Protest set for opening of ‘racist’ Barbican exhibition tonight
PUBLISHED: 12:04 23 September 2014 | UPDATED: 12:04 23 September 2014
Nearly 23,000 have signed online petition to have Exhibit B cancelled
Protesters will form a picket line to show their anger at a Barbican Exhibition labelled “racist” by campaigners.
Nearly 23,000 people have signed an online petition to stop Brett Bailey’s Exhibit B: Third World Bunfight, which is set to open tonight at The Vaults on the Southbank.
The work, which depicts 19th century human zoos using real life black actors in chains and cages, was recently shown at the Edinburgh Fringe Festival and received five-star reviews from both the Guardian and the Evening Standard – the former calling it “both unbearable and essential”.
It’s creator, who grew up in Apartheid South Africa, says the exhibition demonstrates the “brutal reality behind colonisation” and is “not a piece about black histories made for white audiences.”

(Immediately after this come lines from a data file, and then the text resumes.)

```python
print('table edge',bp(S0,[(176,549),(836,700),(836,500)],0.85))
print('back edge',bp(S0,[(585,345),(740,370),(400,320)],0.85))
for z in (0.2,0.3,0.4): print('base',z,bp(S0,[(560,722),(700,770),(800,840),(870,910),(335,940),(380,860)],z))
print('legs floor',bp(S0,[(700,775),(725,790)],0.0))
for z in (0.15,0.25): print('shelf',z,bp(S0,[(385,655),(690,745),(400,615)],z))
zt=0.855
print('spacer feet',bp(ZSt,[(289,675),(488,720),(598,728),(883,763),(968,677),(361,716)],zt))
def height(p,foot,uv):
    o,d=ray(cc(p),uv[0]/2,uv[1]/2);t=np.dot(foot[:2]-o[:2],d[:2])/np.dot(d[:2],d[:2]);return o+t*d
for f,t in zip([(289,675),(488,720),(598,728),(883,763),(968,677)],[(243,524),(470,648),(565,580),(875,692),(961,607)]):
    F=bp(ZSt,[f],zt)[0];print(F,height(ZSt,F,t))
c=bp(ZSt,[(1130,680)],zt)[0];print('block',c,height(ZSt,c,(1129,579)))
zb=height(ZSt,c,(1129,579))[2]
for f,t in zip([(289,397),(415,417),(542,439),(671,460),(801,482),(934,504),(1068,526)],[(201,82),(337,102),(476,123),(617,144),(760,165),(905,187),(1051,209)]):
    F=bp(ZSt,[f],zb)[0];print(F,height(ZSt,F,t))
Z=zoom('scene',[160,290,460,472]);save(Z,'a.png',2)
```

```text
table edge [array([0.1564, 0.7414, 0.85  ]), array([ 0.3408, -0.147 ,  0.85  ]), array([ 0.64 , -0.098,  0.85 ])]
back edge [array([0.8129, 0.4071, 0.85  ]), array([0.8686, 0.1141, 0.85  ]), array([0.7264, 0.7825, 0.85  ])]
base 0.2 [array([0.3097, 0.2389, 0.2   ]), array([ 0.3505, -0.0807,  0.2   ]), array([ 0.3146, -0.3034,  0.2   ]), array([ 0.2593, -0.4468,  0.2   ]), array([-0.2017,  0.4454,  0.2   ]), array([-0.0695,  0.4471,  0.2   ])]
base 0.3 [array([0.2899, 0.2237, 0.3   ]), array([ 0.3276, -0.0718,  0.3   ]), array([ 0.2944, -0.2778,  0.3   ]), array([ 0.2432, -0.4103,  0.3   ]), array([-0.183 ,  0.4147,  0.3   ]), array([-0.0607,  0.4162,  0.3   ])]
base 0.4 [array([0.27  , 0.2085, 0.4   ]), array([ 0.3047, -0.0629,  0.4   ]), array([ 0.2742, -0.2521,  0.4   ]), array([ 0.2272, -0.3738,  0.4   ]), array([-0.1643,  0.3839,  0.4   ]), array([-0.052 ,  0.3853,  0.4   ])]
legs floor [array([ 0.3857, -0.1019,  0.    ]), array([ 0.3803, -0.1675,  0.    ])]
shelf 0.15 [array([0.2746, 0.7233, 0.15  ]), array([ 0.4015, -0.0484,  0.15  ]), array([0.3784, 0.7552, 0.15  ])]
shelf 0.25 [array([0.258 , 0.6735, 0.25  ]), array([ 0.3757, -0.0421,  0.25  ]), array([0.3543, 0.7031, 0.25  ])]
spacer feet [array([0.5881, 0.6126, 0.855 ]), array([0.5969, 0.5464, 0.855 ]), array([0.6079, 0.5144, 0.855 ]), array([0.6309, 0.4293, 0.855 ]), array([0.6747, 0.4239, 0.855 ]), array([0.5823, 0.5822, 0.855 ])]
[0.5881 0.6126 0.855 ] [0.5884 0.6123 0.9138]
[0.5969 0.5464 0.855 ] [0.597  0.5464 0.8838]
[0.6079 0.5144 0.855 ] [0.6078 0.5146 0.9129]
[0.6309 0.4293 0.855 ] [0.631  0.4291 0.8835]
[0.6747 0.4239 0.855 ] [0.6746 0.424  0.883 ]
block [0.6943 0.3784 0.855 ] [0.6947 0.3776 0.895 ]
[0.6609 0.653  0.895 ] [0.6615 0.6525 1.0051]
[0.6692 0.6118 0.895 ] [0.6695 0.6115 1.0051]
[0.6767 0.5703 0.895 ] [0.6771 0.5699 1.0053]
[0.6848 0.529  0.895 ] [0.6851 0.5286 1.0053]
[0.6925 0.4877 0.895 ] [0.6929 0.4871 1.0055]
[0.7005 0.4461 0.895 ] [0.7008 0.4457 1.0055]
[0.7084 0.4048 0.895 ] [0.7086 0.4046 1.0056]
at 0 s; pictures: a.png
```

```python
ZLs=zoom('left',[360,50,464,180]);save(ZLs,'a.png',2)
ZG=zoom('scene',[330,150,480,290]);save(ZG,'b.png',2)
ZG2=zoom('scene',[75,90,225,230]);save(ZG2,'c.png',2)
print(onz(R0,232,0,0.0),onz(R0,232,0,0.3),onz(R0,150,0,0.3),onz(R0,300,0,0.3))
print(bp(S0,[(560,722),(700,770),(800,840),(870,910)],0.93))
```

But anti-racism groups, celebrities and politicians have called it “highly offensive, insulting and racist” and asked for it to be removed – planning protest for each of the four nights it is set to run.
Sara Myers, a journalist and activist who started the petition, said: “It’s offensive, it’s like our narrative is always being told from the perspective of being enslaved or being in servitude when there’s so much more to African history than just slavery.
“It’s actually quite rude in 2014 that an institute like the Barbican thinks that putting black people in cages is challenging art and that it’s important work for London.”
Despite the petition, letters from politicians such as Labour’s Lord Boateng and a number of protests, The Barbican is still set to open the sold-out exhibition tonight.
A public discussion was held at the Theatre Royal in Stratford last night but those who have paid £20 for a 40 minute tour of the “zoo” will still have to negotiate crowds of protestors when it opens tonight.
A spokesman for the Barbican said: “We appreciate that Exhibit B is a work that tackles controversial and sensitive issues and we recognise the strength of feeling about the Barbican’s decision to programme the piece.
“We have met with representatives from the various groups behind the petition and took part in a public discussion on the issues raised by Exhibit B last night.
“We believe Exhibit B is a serious and important piece of work which aims to expose the abhorrent historical attitudes to race during the colonial era and to question how far society has moved on by tackling contemporary issues such as segregation during the apartheid period in South Africa and the ongoing treatment of immigrants and asylum seekers.
“The reception for the piece, in the 12 previous venues to which it has toured, from participants, audiences and critics alike has been overwhelmingly positive”.